Yes, it was creative and novel the first time he wrote it, which was, by my count, nine hundred million columns ago. Hey, Greg? You think more teams should go for it on fourth and short-ish in opposing territory when outside realistic field goal range. Duly noted. But this “novel strategy” will appear in every column, probably three times, with exactly the same wording used each time. Ooh! And did you know, that when a player signs a long-term contract for X dollars, he probably won’t ever see all X? Did you? Because if you didn’t, has Easterbrook got half a dozen columns a year, just to lay it out for you, with identically worded examples aplenty.
And what’s worse, and as I mentioned, he absolutely butchers the science of statistics in providing support for his theories. This is problematic because you can make all the novel suggestions in the world, but if the evidence you use to support them is fundamentally dishonest, then the experience of reading about those theories is frustrating. And he refuses to acknowledge facts or circumstances that might mean that his pet theory doesn’t actually apply to a given situation, which makes it all the more irritating.
And those team names? Sorry, cognomens (bite me, Easterbrook; I own a thesaurus, too)? Annoying.
Not to mention the incredibly sophomoric and pointless crap, like relating a team’s success to the amount of skin shown by its cheerleaders (this would be funny and diverting, if he didn’t actually devote several inches of column to it every week, like, OK, Greg, we understand: you were a nerd in high school and the cheerleaders wouldn’t date you. I get it; I’ve been there. But you’re a grown man now with a real job and it’s hard to read your writing through the creepy haze of your slobber).

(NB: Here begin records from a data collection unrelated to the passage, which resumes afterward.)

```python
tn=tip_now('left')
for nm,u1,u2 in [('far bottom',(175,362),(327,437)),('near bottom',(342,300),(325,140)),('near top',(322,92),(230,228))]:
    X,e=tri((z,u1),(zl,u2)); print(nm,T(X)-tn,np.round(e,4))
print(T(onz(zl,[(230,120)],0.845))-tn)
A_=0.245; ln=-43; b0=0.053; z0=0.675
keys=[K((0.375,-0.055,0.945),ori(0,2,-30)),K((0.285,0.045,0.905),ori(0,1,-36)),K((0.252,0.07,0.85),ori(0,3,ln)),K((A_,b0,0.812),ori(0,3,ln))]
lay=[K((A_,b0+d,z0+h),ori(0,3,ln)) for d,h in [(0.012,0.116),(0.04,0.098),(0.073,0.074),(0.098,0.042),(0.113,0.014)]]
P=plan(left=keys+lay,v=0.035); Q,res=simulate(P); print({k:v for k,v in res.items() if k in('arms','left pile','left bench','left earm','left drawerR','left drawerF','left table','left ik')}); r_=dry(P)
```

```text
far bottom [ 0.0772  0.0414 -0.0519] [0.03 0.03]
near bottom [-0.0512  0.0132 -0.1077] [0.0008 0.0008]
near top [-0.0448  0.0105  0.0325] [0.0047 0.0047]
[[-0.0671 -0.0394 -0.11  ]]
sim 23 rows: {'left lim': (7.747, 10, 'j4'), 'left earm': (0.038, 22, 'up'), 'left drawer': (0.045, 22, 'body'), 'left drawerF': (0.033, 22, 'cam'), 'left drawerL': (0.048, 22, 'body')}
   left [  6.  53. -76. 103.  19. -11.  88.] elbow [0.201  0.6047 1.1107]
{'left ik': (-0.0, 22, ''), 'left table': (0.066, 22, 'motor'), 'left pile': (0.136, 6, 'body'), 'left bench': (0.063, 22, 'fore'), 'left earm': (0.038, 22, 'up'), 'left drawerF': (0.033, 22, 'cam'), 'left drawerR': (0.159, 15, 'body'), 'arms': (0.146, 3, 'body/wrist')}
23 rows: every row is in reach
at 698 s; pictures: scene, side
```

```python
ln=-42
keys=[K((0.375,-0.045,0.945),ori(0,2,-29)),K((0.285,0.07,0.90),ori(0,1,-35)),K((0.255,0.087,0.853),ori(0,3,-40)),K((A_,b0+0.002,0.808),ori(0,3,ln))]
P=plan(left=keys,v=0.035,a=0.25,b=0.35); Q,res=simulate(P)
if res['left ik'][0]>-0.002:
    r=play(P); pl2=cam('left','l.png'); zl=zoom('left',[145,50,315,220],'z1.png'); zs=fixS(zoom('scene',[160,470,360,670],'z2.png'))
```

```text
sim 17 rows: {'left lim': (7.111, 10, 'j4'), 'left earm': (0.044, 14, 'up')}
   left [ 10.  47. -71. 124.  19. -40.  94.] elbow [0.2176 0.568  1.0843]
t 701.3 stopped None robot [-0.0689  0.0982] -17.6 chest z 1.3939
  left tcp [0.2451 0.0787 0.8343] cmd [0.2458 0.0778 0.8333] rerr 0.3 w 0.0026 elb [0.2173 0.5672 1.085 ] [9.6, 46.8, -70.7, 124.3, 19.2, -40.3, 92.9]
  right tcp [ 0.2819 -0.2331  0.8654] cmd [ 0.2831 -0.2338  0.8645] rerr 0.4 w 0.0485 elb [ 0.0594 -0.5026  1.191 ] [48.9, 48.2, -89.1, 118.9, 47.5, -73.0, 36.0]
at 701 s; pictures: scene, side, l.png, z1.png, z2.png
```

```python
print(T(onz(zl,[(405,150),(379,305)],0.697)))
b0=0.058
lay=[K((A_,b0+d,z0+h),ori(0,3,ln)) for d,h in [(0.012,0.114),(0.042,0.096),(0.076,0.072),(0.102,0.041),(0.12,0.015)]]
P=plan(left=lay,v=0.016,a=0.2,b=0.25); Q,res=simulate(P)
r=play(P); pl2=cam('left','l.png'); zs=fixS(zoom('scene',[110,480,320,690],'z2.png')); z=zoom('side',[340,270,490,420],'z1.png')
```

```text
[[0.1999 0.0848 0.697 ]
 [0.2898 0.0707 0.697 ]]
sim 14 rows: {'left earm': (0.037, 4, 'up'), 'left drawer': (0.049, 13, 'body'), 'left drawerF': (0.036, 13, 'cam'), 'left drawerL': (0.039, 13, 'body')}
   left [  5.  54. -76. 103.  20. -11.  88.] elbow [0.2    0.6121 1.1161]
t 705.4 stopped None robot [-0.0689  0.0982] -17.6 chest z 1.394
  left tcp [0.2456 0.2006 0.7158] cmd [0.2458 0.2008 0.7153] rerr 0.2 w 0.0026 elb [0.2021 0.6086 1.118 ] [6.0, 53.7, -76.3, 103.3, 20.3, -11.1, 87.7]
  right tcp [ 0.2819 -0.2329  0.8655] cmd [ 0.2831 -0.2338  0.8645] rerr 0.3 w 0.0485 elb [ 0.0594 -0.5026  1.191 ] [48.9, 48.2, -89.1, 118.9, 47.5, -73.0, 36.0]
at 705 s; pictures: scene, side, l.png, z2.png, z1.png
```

I don’t know why I hate it as much as I do, but boy do I.
One more who doesn’t get the love for TMQ. It’s just too long and repetitive. It needs to lose about 75% of the words and become a crisp quicker read. Ditch the cheerleaders, ditch the statistics, ditch the rambling and then there’s actually something interesting left.
In the first article I found on google he’s written about:
[ul]
[li]Atom smashers and particle accelerators [/li][li]A proposed script for the NYPD Blue finale[/li][li]Why ships in space always meet facing each other[/li][li]Fuel mileage[/li][/ul]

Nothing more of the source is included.